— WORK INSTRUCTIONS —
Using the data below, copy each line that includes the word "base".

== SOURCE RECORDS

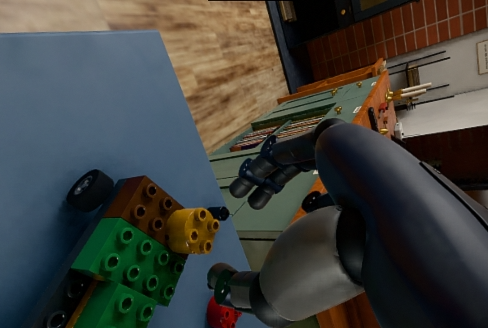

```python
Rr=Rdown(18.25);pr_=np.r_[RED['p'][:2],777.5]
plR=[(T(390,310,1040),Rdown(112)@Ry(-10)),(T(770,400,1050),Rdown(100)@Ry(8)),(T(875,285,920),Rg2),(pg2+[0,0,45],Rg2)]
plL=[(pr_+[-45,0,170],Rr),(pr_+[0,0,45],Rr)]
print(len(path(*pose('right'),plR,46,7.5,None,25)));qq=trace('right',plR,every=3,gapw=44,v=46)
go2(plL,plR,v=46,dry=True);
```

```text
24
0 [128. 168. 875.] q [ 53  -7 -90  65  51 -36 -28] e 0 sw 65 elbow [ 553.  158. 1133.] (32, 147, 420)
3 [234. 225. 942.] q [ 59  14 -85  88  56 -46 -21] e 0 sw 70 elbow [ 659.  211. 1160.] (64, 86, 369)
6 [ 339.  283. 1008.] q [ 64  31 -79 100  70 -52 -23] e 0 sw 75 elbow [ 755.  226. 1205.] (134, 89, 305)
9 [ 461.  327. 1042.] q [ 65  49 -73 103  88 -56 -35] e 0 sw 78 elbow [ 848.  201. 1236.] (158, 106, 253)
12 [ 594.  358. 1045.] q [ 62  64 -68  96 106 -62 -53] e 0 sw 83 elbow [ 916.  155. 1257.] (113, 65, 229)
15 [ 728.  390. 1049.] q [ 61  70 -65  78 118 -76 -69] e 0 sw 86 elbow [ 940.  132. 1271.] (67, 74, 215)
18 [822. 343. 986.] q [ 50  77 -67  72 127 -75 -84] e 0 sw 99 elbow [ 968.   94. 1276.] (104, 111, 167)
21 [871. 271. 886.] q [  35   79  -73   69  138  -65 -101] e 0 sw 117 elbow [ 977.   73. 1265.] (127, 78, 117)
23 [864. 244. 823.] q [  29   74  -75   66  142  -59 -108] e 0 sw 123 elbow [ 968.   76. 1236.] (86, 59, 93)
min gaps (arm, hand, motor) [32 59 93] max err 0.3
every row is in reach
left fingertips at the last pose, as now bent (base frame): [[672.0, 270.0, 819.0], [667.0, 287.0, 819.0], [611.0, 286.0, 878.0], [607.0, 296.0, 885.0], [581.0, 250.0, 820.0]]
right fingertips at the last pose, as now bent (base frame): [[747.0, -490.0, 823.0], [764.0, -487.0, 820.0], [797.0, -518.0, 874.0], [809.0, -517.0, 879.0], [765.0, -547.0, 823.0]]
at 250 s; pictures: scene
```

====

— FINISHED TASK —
left fingertips at the last pose, as now bent (base frame): [[672.0, 270.0, 819.0], [667.0, 287.0, 819.0], [611.0, 286.0, 878.0], [607.0, 296.0, 885.0], [581.0, 250.0, 820.0]]
right fingertips at the last pose, as now bent (base frame): [[747.0, -490.0, 823.0], [764.0, -487.0, 820.0], [797.0, -518.0, 874.0], [809.0, -517.0, 879.0], [765.0, -547.0, 823.0]]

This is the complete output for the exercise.